2018 was a remarkable year for the deep natural language processing community. Large pre-trained models, OpenAI GPT¹ and GPT-2² and Google BERT³, achieved SOTA (“state of the art”) results on several supervised and unsupervised tasks. Releasing these models helps to get better results in many NLP tasks (like what ImageNet did in the vision field).

The project we have been working on (a sort of storytelling) necessitated a powerful language model in order to facilitate natural language generation. This article presents the effort that has been put on this task with technical details and results. The full code is published as a repo in our team GitHub:

2. Motivation

According to Tensorflow’s website:

Keras is a high-level API to build and train deep learning models. It’s used for fast prototyping, advanced research, and production, with three key advantages: user friendly, modular and composable, and easy to extend.

Furthermore, you can run TensorFlow Keras models in both session mode and eager execution.

OpenAI GPT, short for Generative Pre-trained Transformer, is a multi-layer unidirectional transformer decoder⁴ which was trained on a huge corpus. It was developed with a goal to perform well on various tasks by fine-tuning. OpenAI released GPT’s paper, codes and pre-trained weights on June 2018.

On February 2019, OpenAI published GPT-2, a successor to GPT which has more than 10x the parameters and trained on more than 10x the amount of data. It was trained to predict the next word and reaches SOTA results on 7 of 8 tested language modeling datasets without any task-specific fine-tuning! Incredible, isn’t it? To put the cherry on top, OpenAI decided not to fully release the trained model and instead released a much smaller model due to their concerns about malicious applications.

Because of OpenAI achievements and not having access to GPT-2 full model, and since learning from a blank slate is harder to result in success, we decided to benefit from transfer learning technique and implement GPT with TensorFlow Keras.

3. Implementation

Original GPT is implemented to perform well on both language model and classification tasks.

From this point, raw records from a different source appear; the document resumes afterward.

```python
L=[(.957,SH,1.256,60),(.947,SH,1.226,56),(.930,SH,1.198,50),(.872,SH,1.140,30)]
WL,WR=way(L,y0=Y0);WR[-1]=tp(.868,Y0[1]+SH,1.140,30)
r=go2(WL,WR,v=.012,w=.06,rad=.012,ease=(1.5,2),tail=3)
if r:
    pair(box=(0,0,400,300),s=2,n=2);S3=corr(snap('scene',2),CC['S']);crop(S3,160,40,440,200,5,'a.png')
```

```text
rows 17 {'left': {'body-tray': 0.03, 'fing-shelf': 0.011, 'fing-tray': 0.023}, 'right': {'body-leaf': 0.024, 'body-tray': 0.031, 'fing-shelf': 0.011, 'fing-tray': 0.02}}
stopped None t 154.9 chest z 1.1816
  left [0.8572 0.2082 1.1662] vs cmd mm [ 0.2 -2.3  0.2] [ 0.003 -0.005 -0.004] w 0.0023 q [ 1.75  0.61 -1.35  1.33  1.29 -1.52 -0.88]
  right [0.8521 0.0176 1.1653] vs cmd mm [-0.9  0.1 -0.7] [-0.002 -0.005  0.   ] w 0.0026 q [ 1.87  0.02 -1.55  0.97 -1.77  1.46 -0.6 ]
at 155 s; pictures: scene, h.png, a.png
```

Because we just needed a language model, I decided to simplify its architecture. There is a reconstruction by Ceshine Lee satisfying this demand. Check his post explaining both the original and modified models:

The above post contains a detailed explanation of the Transformers, GPT, and modifications, so the rest of this post will cover the other changes I have made.

3.1. Data Iterator

We use the Guttenberg dataset for retraining the model. It contains more than 140,000 paragraphs. Every sample is a paragraph tokenized by BPE⁵ (with a respecting mask). So in iter_data function, paragraphs are shuffled and returned through mini-batches:

3.2. Transform TensorFlow Model to tf.keras Model

The whole Transformer network has been transformed into tf.keras. Every TensorFlow function which is a part of the network is re-implemented. The model, embed, block, attn, mlp, norm, and cov1d functions are converted to Transformer, EmbeddingLayer, Block, Attention, MLP, Norm, and Conv1D classes which are tf.keras models and layers.

3.3. Add Autoregressive Module

GPT has not been developed with an intention to be a language generator in mind. Thus, it is not equipped with an autoregressive module to generate a text. So we decided to design a fast language generator with greedy-decoding (it selects the most likely next token at each step).

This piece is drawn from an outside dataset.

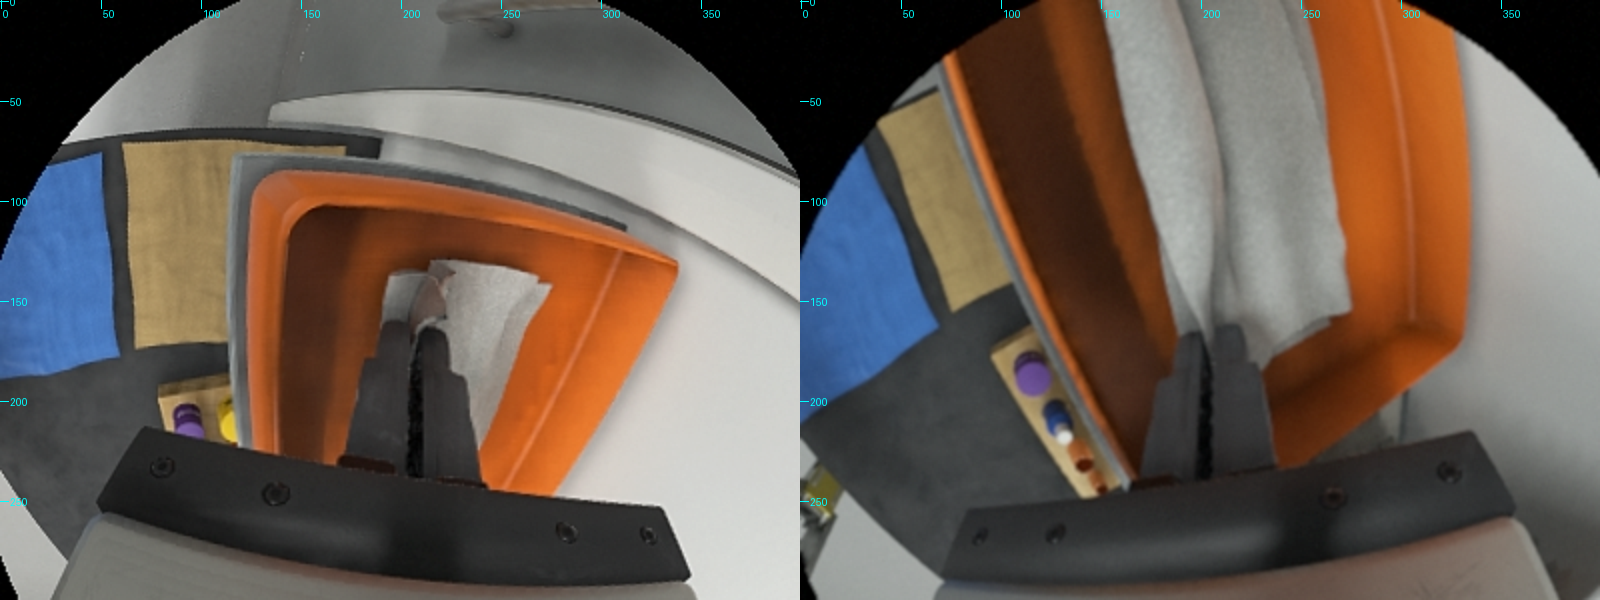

At each step of the generation, this module should process and get logits of the next token and pick the most probable token and do this procedure for the new sequence at the next step.

A trivial method to get logits of the next token is passing the whole sequence of tokens (the early tokens with generated ones). But it is too slow! Why? Because it has a repetitive operation done at each step: for every i, j < k, the attention between i and j is calculated for predicting k’th token.

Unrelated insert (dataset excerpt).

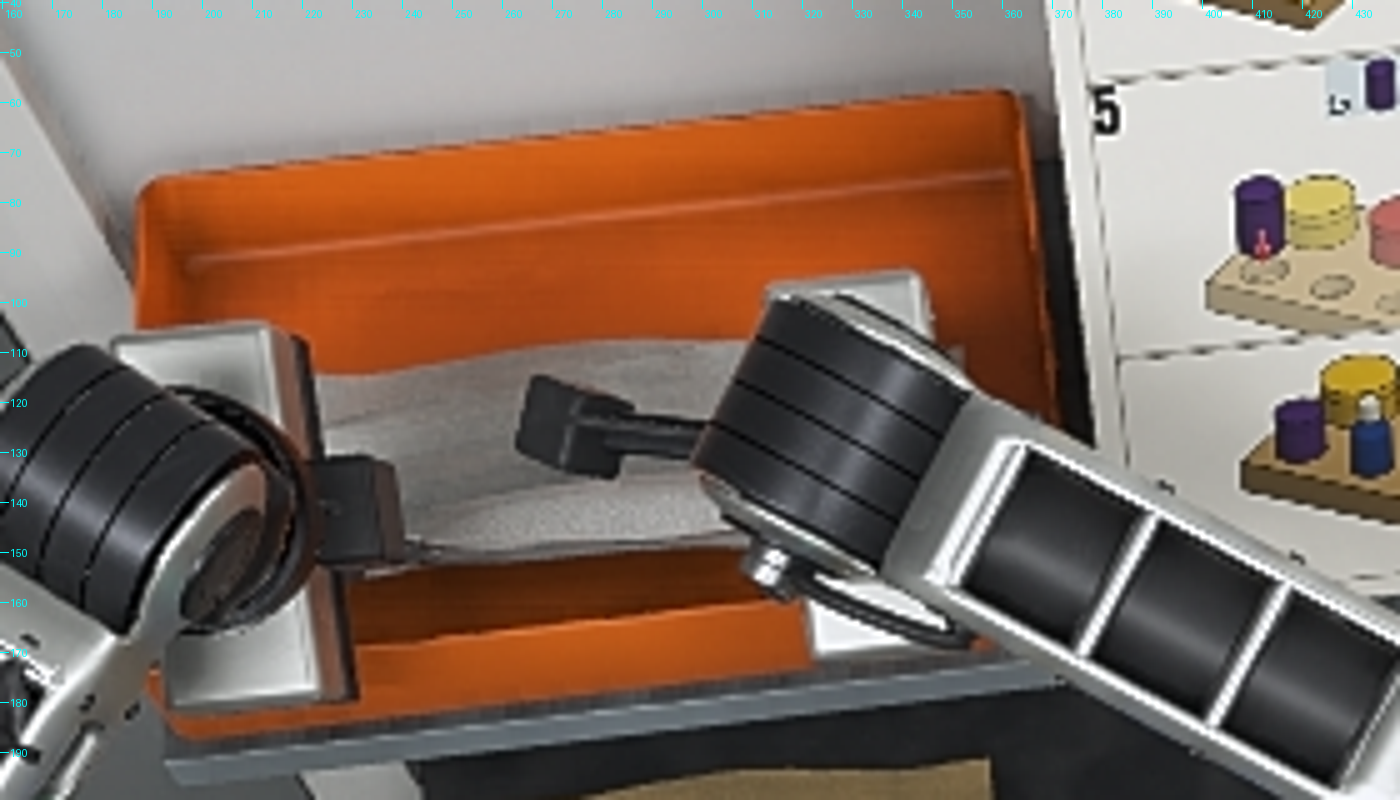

Our method simply omits this repetitive operation. I used mem_k and mem_v for memorizing key and value matrices. At first, the init_model preprocesses the input sequence, stores keys and values in mem_k and mem_v, and selects the next token.

Then at each iteration, gen_model gets the query, the key, and the value of the previous token. Then adds the key and the query to mem_k and mem_v, and computes the attention.

There are some methods to generate the next token according to its distribution. The simplest way is greedy-decoding. We select the most probable token at each step. Beam-search is another famous technique trying to resolve the issues of greedy-decoding. But both of them suffer from the same inherent issues which lead them to fail to produce human texts. (In this paper⁶ drawbacks of these methods are explained)

Consequently, in some papers, these two methods are replaced by alternative ones based on sampling. In these methods, at each step, we sample from the next token distribution. We’ve implemented two strong decoders, called top-k sampling and nucleus(top-p) sampling ([2], [6], [7]). This really improved our model’s generation.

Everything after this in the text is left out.